As the days grow colder, follow the herd to the nearest mutton hotpot restaurant and find a cozy capital welcome, Yang Feiyue reports.

As Chinese traditions go, few things are better than sitting around a steamy hotpot as autumn drapes a chilly cloak over North China.

Archaeological studies support the claim that Kublai Khan, the founder of the Yuan Dynasty (1271-1368), invented mutton hotpot.

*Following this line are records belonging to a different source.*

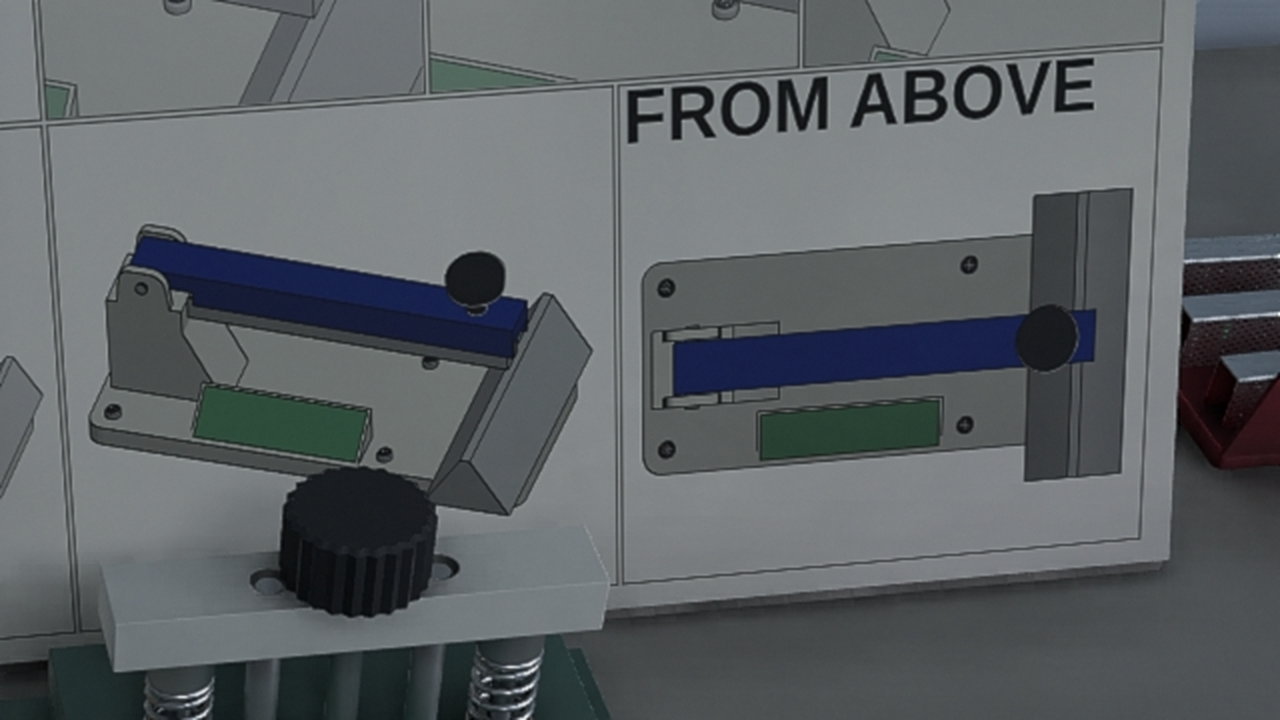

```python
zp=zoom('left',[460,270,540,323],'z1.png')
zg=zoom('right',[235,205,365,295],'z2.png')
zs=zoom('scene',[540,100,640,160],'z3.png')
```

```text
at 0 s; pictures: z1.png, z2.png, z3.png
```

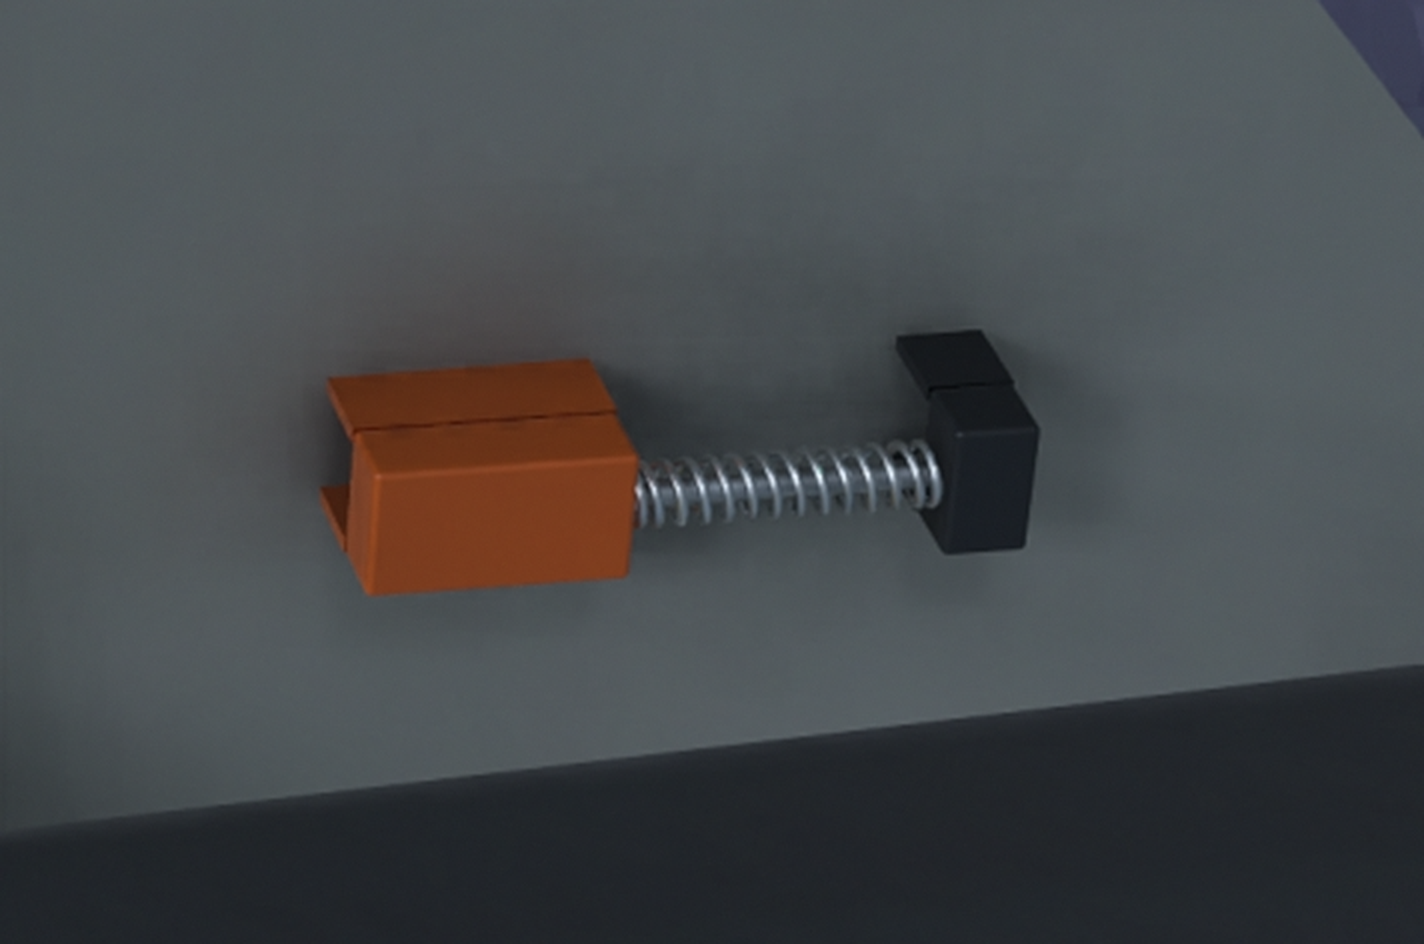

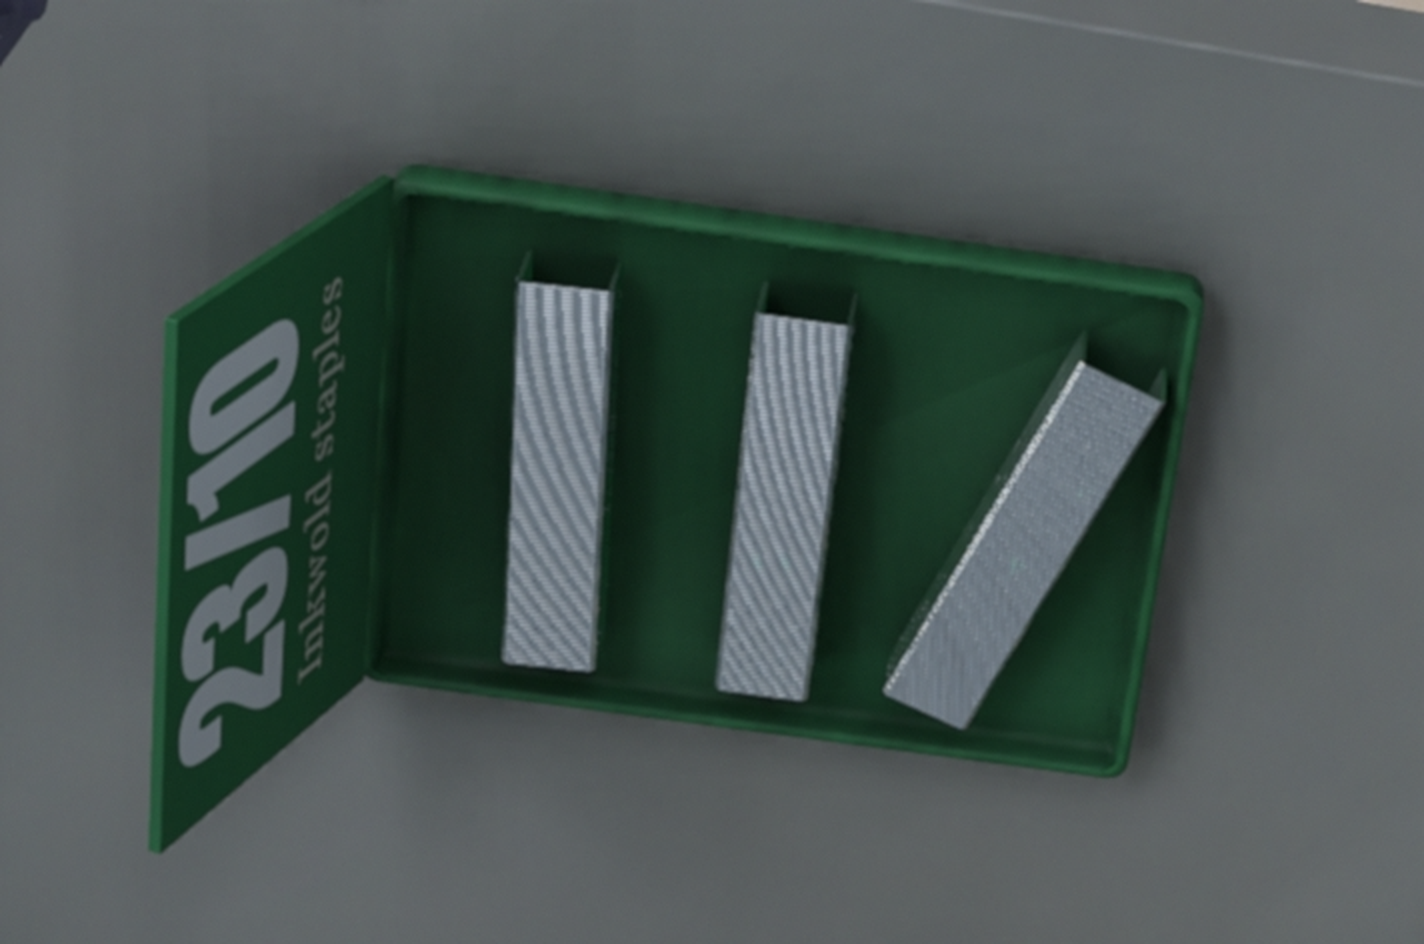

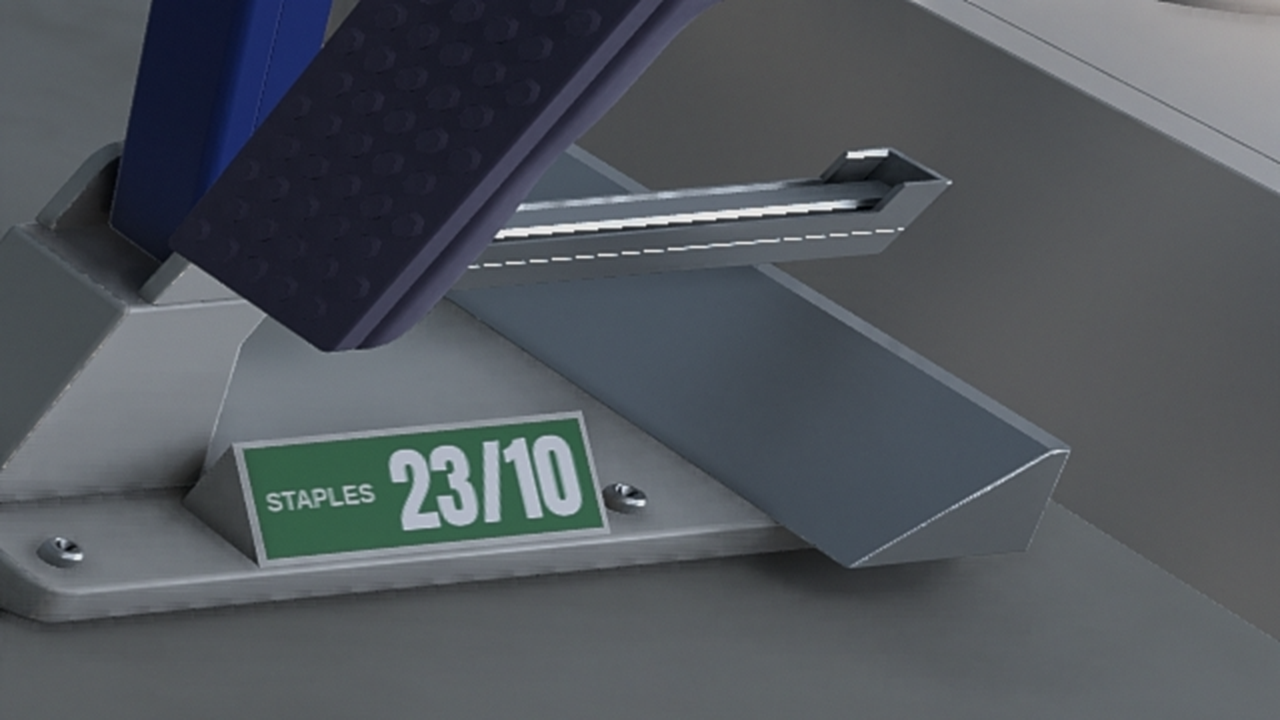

The nomads relied on mutton during warfare, but in the frenzy of battle, Kublai Khan's subordinates had to make do with just dipping the mutton in boiling water to cook it for him.

For a long time, only Beijing's privileged, such as the aristocracy, could get their hands on mutton hotpot. It was very popular among the royal families of the Qing Dynasty (1644-1911). From the imperial food archives, Emperor Qianlong (1711-99) was a true hotpot lover, indulging himself with the bubbling dish more than 200 times in 1789.

Among the smorgasbord of vegetables and meat spread out on the dinner table, mutton has been put in the front and center.

The public believes mutton has the therapeutic effect of warming the body, which makes it an ideal food for the colder months. Moreover, sheep are generally fattened up after a summer of voracious eating, making them ideal for seeing meat lovers through the winter.